Si prosegue con “I am Nothing”, pezzo davvero strano e particolare, infatti su una base ritmica decisamente aggressiva si innesta un riff che mi ha riportato alla mente certe vecchie cose di Malmsteen, ovviamente a livello di sonorità non tecnico. La canzone riesce però a risultare decisamente piacevole, grazie all’alternarsi di parti più melodiche ad altre decisamente più cattive, forse la parte ritmica sotto all’assolo, carino ma niente di che, potevano essere studiate meglio.
“Depression” viene aperta da chitarre pulite intente a creare un atmosfera dolce e malinconica, prim che il brano parta come una sorta di power ballad piuttosto scontata, con la voce di Davide che sembra davvero non trovarsi a suo agio su una song dai toni piuttosto pacati. Anche la linea vocale non mi sembra il massimo, di sicuro si poteva trovare di meglio. Anche l’accelerazione a metà pezzo non mi ha convinto più di tanto, risultando a mio parere piuttosto scontata e banale.

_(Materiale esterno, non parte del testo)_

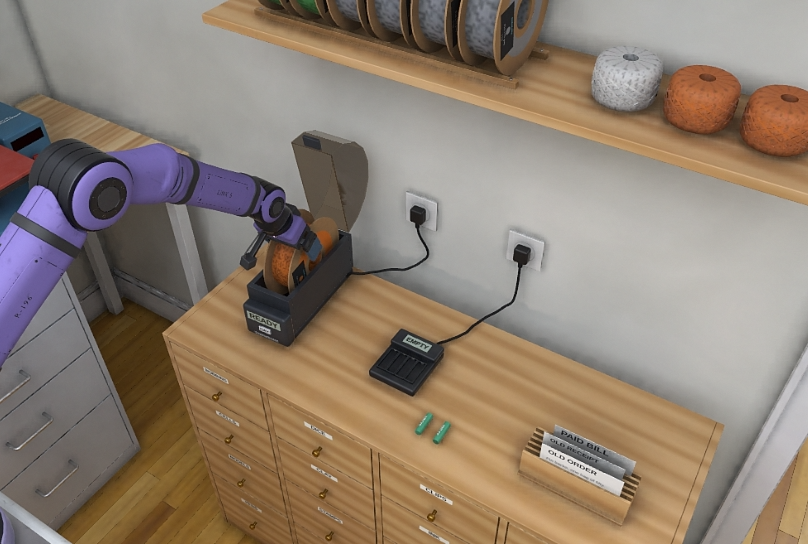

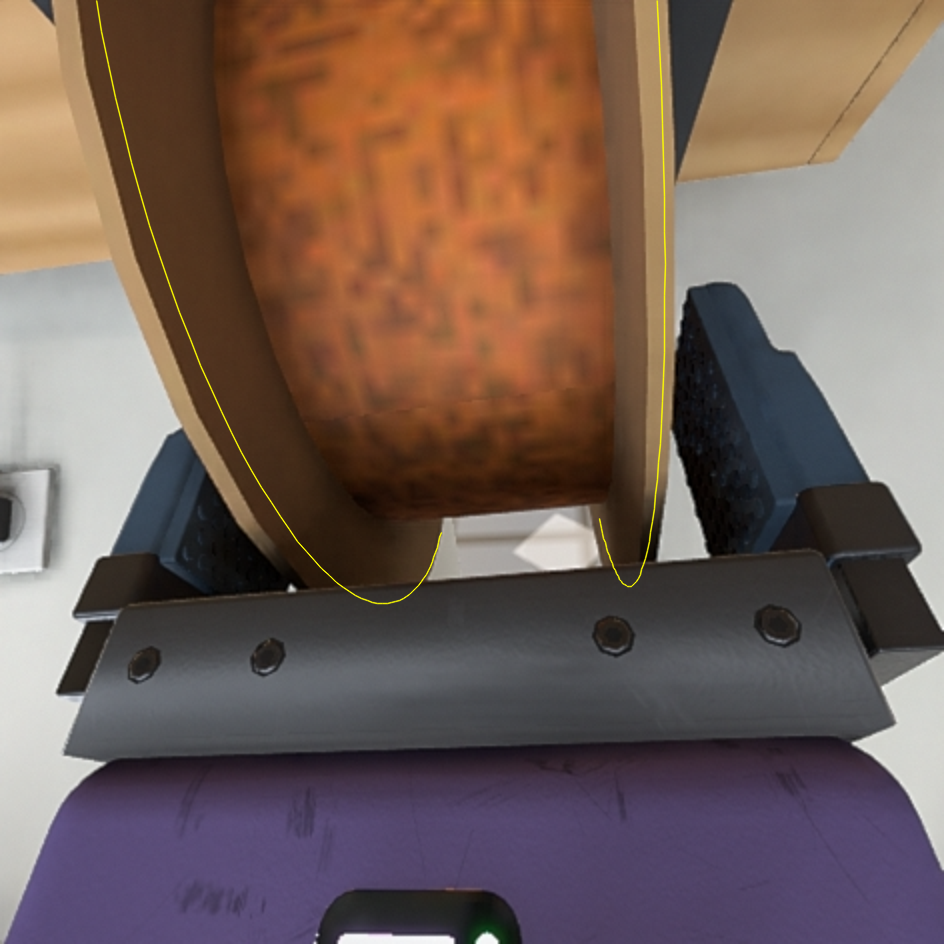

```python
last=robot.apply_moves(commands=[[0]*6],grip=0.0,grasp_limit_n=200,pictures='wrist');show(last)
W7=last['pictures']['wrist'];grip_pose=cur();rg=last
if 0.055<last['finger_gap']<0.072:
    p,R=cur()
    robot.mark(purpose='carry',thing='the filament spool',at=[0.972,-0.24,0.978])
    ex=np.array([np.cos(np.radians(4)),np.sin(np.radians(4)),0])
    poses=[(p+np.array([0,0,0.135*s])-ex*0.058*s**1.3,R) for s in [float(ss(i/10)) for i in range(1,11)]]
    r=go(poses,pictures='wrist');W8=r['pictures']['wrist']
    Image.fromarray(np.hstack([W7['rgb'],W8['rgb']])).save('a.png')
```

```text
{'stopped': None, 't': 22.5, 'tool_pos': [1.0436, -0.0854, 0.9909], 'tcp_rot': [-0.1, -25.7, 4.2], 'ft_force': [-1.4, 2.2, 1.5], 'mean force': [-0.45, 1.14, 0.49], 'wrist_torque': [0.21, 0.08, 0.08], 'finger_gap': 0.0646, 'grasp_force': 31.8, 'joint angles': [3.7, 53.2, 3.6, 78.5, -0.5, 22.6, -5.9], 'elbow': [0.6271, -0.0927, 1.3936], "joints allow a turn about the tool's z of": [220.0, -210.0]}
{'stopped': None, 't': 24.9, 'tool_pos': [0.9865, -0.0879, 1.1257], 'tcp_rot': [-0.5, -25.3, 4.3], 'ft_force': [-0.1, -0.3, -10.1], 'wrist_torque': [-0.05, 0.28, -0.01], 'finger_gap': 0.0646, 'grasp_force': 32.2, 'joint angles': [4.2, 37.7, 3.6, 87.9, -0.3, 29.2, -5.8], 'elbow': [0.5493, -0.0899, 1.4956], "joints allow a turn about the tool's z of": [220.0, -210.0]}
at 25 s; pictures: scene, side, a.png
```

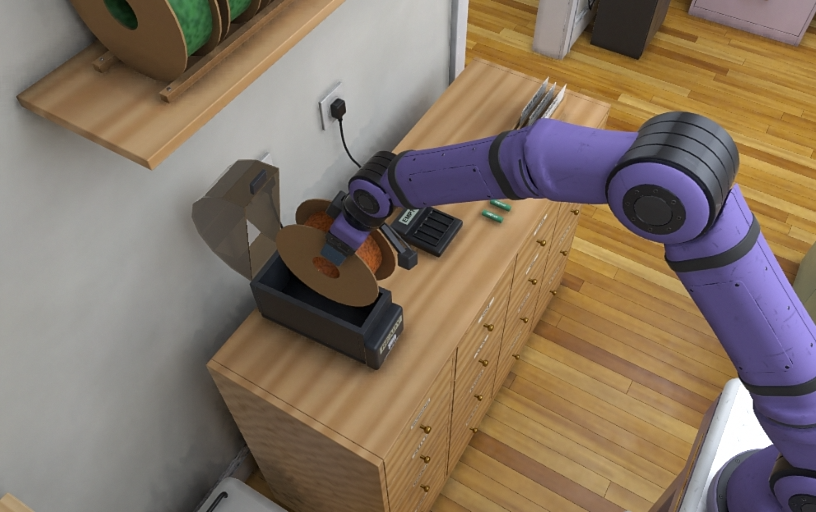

La conclusiva “Slave”è un altro brano in cui i Rude Forefathers abbinano ritmiche piuttosto tirate ed un riff decisamente melodico nella parte iniziale del brano, caratteristica se meglio sviluppata nel futuro potrebbe essere l’arma vincente del gruppo.
La canzone prosegue poi su binari classicamente Metal, con discreti cambi di tempo che riescono comunque a risultare piuttosto avvincenti anche se forse non particolarmente originali.
I suoni tutto sommato non sono nemmeno tanto male per la media dei demo italiani, anche se il suono un po’ piatto delle chitarre toglie parecchio in quanto ad energia alle canzoni.
Tecnicamente, come già ho accennato in precedenza, il gruppo non è proprio perfetto, purtroppo in più di un occasione si nota qualche indecisione, soprattutto dei due chitarristi che sono ovviamente quelli più in evidenza, e anche il cantante non mi sembra sempre all’altezza, soprattutto per il fatto a cui accennavo sopra, cioè che non mi da l’idea di essere naturale mentre canta, personalmente ho l’impressione che abbia sforzato la voce per cercare di risultare più aggressivo.
Raramente capitano demo che mettano in mostra una band che ha delle idee, se non proprio originali, perlomeno particolari, i Rude Forefathers sono una di queste rarità, nelle quattro tracce presenti sono molte le buone idee che spuntano qua e la, peccato che a volte, forse a colpa di una certa inesperienza, peraltro assolutamente giustificabile, non siano riusciti ad assemblarle nel migliore dei modi, ma se i ragazzi del gruppo avranno la voglia e la costanza di lavorare duramente per correggere tutti i difetti che hanno al momento sono assolutamente certo che sentiremo parlare di loro in futuro.